И я счастлива быть той, кем являюсь: встречать уже который рассвет в обшарпанной спаленке, трапезничать одними лишь овощами, не имея возможности вкусить рыбы или же других яств, проводить жизнь, целиком посвящая себя повседневности.
Ками, коль вы любите своё слабое дитя, то почему же толкаете обратно в бездну?…
В тот день я пребывала в крайне приподнятом настроении. Как-никак, а столь масштабная ярмарка — явление не каждодневное{?}[Всё, связанное с ярмаркой, — исключительно художественный вымысел. В реальной исторической Японии торговля (особенно элитными товарами, типа украшений, мечей и т. п.) строилась совсем не так.]. Ремесленники из кожевенных, гончарных и ювелирных мастерских выставляют свои творения сами — минуя привычных торговцев-посредников.

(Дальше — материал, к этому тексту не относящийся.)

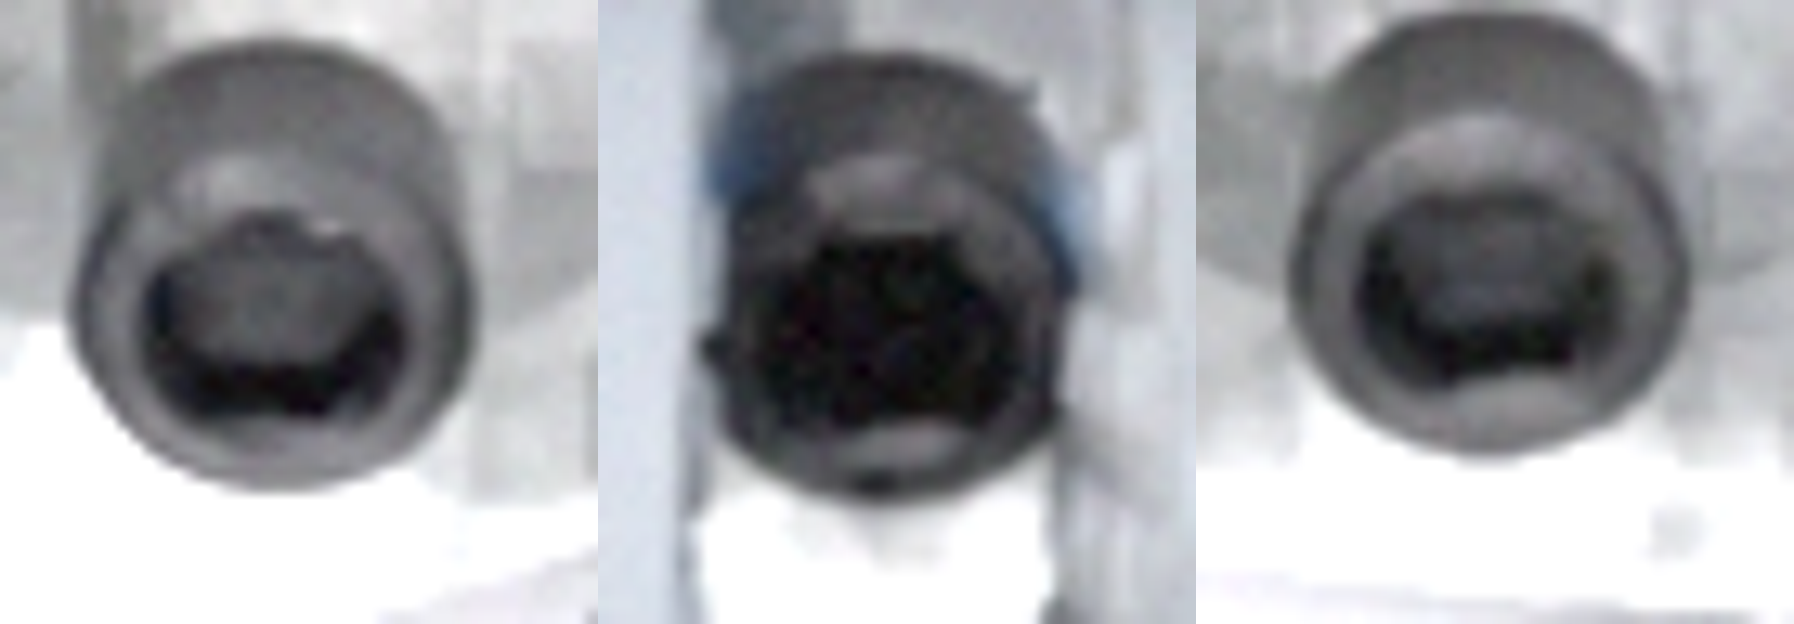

Некоторые именитые мастера посещают наш шумный городок лишь в такие дни, в остальное время выполняя исключительно заказы высокопоставленных господ. Мелкие ювелиры из соседних стран, если вдруг повозки-попутчики, на которых они по обыкновению отправляются с товаром, идут в Коноху, задерживаются здесь на денёк-другой. Мастера росписи тканей, изготовители шкатулок, различной бытовой утвари и даже мечей… Словом, поистине сказочная пора! Рынок разрастается до таких масштабов, что даже аристократичный люд, обычно даже рядом не появляющийся с плебеями, захаживает посмотреть{?}[Технически у горожан могло быть достаточно денег, чтобы покупать дорогие товары, потому как в Японии XVII - сер. XIX в., несмотря на низкое социальное положение, иные торговцы были богаче некоторых самураев.].
— Здравствуй, Мидори-тян, — поздоровалась со мной очаровательная бабуля, которая, как и всегда, прибыла продавать невероятной красоты плетёные корзины: бамбуковые, с замысловатыми узорами прутьев, которые в будущем обязательно станут достойным украшением жилища.
— Доброе утро. Как поживает Ваш внук?